Isso não significa que os pesquisadores nesses domínios estejam comprometidos. Tampouco significa que não haja direções de pesquisa que possam mitigar tais dependências. Significa, no entanto, que as questões e incentivos que animam o campo nem sempre são os pesquisadores individuais que decidem. E que os termos do campo — incluindo quais perguntas valem a pena responder e quais respostas resultarão em subsídios, prêmios e estabilidade — são desordenadamente moldados pela virada corporativa para IA intensiva em recursos e pelos incentivos da indústria de tecnologia que a impulsionam.
Um movimento recente da Universidade de Stanford ilustra essa dinâmica. Em agosto de 2021, a universidade anunciou o novo Centro de Pesquisa em Modelos de Fundação (CRFM), cujo lançamento foi acompanhado por um relatório de mais de 100 autores que caracteriza esses modelos como uma “mudança de paradigma” em IA significativa o suficiente para justificar um novo e caro centro de pesquisa4. Ao longo do relatório, os modelos de base são considerados inevitáveis, de ponta e resultado do progresso científico.
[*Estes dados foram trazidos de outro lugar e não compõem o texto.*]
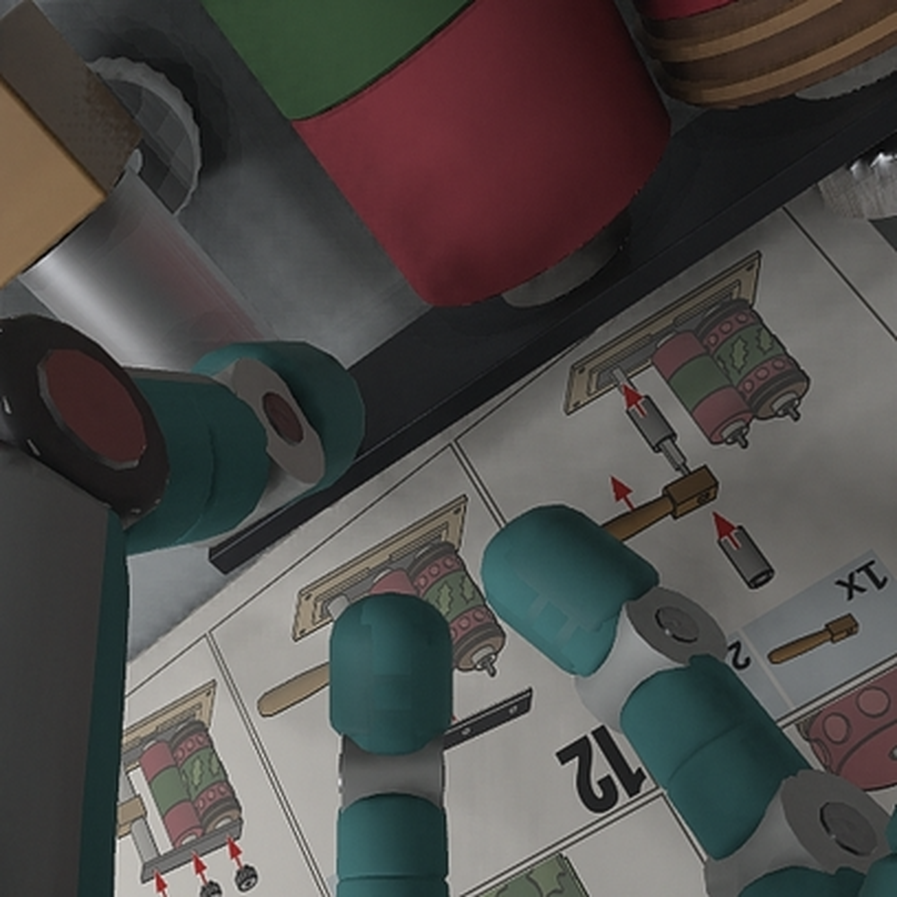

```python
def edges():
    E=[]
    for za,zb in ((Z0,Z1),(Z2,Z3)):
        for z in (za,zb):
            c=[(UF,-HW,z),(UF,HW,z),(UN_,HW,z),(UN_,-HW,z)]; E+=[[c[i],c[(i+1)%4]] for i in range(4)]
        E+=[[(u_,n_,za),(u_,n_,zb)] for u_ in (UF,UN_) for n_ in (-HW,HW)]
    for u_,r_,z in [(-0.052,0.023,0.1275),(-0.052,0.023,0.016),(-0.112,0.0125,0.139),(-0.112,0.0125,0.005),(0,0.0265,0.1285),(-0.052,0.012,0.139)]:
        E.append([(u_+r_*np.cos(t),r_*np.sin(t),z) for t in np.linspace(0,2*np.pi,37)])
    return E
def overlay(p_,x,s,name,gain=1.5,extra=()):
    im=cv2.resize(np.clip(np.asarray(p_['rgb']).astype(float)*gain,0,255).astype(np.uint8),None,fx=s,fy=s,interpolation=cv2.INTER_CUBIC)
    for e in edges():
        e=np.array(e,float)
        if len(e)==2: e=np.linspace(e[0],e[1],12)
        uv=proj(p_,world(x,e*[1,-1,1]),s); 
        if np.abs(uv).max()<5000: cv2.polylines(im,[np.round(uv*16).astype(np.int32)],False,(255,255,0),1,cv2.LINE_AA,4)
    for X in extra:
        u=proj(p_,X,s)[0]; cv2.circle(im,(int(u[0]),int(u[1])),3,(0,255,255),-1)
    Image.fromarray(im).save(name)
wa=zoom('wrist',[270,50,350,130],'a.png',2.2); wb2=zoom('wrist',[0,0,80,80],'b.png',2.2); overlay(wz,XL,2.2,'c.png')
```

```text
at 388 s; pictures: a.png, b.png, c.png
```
O que são modelos de fundação? Não é surpresa se você não souber. O nome foi cunhado por Stanford em seu relatório e materiais de lançamento do CRFM, renomeando o que antes se conhecia como modelos de linguagem grandes (LLMs). LLMs — pense em GPT-3 e BERT, entre outros — são algumas das técnicas mais intensivas de dados e computação em IA e, portanto, estão entre as mais capturadas pela indústria. Eles também ganharam muita atenção da mídia recente e foram sujeitos a fortes críticas sobre o viés das técnicas, os custos ambientais e o poder concentrado5.
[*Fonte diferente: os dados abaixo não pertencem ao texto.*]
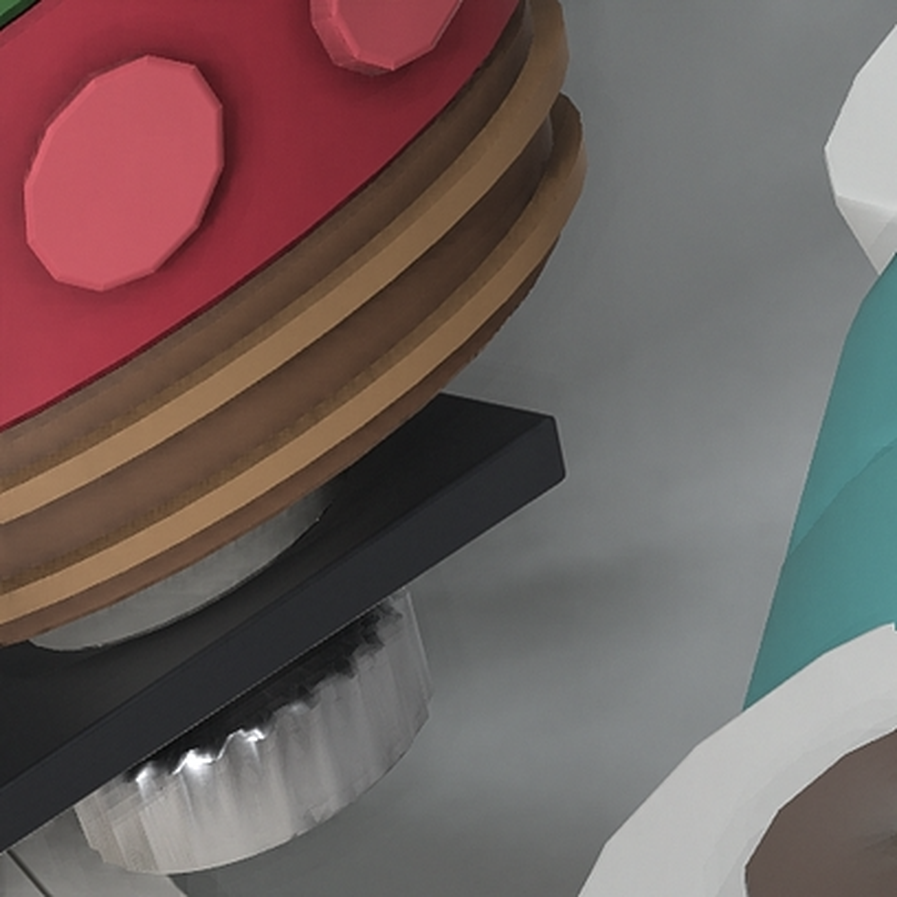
Além de simplesmente valorizar as técnicas capturadas pela indústria como de ponta, a rebranding de Stanford trabalha para distanciar os LLMs desse legado de crítica. E embora o relatório reconheça que “a pesquisa sobre a construção de modelos de fundação em si ocorreu quase exclusivamente na indústria”, ele enquadra as questões de poder concentrado não como questões que deveriam nos fazer reconsiderar a confiança nessas tecnologias, mas sim como problemas que podem ser resolvidos facilitando restrições de controle para que instituições como Stanford também obtenham um pedaço: “A indústria em última análise toma decisões concretas sobre como os modelos de fundação serão implantados, mas também devemos nos apoiar na academia, com sua diversidade disciplinar e incentivos não comerciais”6.
Os esforços para expandir o acesso à pesquisa de IA também seguem esse padrão, considerando formas de IA de uso intensivo de dados e computação e concentrando-se exclusivamente em como fazer com que mais pessoas tenham acesso a esses recursos concentrados. Ao examinar uma “solução” proposta para esse problema de estrutura restrita, ficamos cara a cara com a extensão da captura da indústria.
Em março de 2020, a Comissão de Segurança Nacional de Inteligência Artificial (NSCAI), presidida pelo ex-CEO do Google Eric Schmidt e dirigida por outros executivos de tecnologia, recomendou que o governo dos EUA financiasse o que chamou de infraestrutura nacional de pesquisa de IA, em nome da “democratização” do acesso à pesquisa de IA. Essa recomendação foi adotada na Lei de Autorização de Defesa Nacional (NDAA) de 2021, que determina a criação de “um sistema que forneça a pesquisadores e estudantes de campos e disciplinas científicas acesso a recursos de computação, co-localizados com conjuntos de dados governamentais e não governamentais publicamente disponíveis e prontos para a inteligência artificial”7. Seguindo a diretiva da NDAA, o Escritório de Política Científica e Tecnológica da Casa Branca e a Fundação Nacional de Ciência lançaram recentemente o National AI Research Resource (NAIRR), nomeando uma força-tarefa para arquitetar suas políticas e implementação.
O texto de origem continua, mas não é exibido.